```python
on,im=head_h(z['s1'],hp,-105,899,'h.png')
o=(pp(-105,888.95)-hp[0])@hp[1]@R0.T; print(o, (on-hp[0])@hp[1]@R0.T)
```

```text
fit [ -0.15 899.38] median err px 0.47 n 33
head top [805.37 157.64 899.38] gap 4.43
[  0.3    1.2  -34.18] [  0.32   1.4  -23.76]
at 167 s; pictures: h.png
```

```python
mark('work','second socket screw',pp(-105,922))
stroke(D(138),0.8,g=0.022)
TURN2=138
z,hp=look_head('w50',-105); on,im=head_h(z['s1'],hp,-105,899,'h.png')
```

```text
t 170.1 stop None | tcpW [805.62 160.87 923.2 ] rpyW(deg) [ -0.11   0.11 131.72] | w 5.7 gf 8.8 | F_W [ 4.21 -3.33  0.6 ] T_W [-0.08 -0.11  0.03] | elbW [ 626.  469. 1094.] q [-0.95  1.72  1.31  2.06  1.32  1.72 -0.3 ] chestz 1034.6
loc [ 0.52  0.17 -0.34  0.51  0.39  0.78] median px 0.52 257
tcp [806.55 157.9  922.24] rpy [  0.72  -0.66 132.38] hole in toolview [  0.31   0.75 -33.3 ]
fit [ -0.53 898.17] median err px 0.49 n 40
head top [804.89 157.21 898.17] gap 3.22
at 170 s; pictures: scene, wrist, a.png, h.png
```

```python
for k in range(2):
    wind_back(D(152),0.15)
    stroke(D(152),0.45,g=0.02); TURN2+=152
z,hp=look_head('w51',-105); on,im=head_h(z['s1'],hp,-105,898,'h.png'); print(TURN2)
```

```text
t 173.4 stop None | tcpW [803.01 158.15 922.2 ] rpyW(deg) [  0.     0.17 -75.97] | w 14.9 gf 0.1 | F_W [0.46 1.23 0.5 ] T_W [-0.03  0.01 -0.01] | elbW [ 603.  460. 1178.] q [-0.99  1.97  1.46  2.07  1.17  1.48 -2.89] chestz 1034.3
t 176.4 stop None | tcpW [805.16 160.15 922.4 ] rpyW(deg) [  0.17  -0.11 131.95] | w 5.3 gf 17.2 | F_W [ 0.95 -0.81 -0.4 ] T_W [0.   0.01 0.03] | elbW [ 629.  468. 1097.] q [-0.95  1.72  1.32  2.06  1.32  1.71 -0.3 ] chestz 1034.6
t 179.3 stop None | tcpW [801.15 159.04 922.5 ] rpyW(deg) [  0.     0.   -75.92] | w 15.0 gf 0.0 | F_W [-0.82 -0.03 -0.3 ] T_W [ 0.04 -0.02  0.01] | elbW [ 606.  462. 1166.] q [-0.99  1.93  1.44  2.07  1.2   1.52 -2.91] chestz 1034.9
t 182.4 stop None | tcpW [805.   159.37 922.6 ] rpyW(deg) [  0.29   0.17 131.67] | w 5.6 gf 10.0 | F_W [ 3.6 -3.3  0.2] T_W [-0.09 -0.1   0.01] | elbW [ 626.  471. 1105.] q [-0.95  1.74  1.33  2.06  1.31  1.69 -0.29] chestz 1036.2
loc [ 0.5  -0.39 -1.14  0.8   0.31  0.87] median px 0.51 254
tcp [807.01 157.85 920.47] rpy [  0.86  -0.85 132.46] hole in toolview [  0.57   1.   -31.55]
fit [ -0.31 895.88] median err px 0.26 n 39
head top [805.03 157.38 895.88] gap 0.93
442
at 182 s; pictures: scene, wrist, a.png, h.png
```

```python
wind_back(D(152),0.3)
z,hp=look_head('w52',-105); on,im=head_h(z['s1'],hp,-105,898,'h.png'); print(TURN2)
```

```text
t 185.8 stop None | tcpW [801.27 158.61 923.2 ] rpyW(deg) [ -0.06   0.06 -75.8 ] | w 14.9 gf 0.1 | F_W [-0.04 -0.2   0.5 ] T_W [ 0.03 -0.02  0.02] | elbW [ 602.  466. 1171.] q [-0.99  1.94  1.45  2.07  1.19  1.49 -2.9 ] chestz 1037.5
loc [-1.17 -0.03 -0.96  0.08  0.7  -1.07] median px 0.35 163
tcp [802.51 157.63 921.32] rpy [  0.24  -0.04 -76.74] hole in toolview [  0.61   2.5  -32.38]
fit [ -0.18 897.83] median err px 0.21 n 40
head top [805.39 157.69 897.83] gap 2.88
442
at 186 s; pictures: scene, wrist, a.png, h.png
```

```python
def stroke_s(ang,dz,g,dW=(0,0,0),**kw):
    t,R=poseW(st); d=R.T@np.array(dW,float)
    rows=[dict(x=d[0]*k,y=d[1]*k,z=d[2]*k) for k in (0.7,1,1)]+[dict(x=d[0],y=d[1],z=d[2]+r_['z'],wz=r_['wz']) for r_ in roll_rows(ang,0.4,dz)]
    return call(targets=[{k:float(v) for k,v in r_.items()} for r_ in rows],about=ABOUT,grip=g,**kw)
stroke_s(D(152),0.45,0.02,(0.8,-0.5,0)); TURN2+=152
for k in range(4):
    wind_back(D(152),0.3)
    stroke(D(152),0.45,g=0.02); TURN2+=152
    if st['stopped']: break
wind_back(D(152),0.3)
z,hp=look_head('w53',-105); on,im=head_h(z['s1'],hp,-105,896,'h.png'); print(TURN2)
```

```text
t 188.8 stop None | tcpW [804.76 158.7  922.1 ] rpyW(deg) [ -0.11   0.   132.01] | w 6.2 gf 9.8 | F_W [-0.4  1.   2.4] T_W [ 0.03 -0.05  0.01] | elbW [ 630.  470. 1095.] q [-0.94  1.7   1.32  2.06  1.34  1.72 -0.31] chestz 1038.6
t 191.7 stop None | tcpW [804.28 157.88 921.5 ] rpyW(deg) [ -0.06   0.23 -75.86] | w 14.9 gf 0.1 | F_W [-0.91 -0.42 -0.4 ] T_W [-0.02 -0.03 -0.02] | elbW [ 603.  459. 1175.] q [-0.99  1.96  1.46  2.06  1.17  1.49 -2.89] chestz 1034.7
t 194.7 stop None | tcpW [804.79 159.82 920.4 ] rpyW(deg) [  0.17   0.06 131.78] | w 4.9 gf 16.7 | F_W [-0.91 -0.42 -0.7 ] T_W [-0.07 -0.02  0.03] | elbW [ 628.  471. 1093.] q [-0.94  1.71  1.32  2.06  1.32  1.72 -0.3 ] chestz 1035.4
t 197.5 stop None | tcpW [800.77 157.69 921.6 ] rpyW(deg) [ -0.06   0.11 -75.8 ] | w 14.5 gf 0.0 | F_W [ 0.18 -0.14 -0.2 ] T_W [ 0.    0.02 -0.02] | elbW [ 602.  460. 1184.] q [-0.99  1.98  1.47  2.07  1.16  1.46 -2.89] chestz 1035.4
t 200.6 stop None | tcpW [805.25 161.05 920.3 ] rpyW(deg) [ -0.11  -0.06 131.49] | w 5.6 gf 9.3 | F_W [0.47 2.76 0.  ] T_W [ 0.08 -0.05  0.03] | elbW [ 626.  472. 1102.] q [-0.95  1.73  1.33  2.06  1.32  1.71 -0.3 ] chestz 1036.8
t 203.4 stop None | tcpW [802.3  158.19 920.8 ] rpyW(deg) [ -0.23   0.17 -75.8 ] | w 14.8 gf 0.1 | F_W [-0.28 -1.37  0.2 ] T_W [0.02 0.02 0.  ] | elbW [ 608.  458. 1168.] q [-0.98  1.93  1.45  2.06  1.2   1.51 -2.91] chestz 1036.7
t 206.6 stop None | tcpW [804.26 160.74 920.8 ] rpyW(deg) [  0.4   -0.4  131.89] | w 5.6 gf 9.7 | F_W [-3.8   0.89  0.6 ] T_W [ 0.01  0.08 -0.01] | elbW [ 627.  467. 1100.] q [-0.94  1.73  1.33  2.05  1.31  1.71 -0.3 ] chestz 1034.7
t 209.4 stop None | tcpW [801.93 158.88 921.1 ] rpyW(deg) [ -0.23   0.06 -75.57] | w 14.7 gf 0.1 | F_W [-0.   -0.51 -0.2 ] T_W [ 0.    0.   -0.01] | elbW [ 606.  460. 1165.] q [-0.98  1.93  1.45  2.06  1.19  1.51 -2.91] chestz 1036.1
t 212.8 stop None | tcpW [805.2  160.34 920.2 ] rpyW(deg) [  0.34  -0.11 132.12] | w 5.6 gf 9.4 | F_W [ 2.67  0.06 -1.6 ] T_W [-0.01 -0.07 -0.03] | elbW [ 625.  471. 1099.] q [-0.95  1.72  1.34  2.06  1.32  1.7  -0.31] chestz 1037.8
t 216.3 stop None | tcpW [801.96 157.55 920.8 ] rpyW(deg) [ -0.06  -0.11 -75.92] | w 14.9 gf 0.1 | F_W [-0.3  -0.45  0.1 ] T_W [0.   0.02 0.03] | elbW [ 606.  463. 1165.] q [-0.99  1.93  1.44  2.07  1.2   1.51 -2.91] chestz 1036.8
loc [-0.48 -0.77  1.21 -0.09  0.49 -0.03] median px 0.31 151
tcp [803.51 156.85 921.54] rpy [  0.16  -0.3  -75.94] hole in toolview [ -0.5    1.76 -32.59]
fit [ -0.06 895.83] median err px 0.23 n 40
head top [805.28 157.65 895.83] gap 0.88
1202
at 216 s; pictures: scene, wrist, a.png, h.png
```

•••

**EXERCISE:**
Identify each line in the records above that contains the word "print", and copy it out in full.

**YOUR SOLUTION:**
o=(pp(-105,888.95)-hp[0])@hp[1]@R0.T; print(o, (on-hp[0])@hp[1]@R0.T)
z,hp=look_head('w51',-105); on,im=head_h(z['s1'],hp,-105,898,'h.png'); print(TURN2)
z,hp=look_head('w52',-105); on,im=head_h(z['s1'],hp,-105,898,'h.png'); print(TURN2)
z,hp=look_head('w53',-105); on,im=head_h(z['s1'],hp,-105,896,'h.png'); print(TURN2)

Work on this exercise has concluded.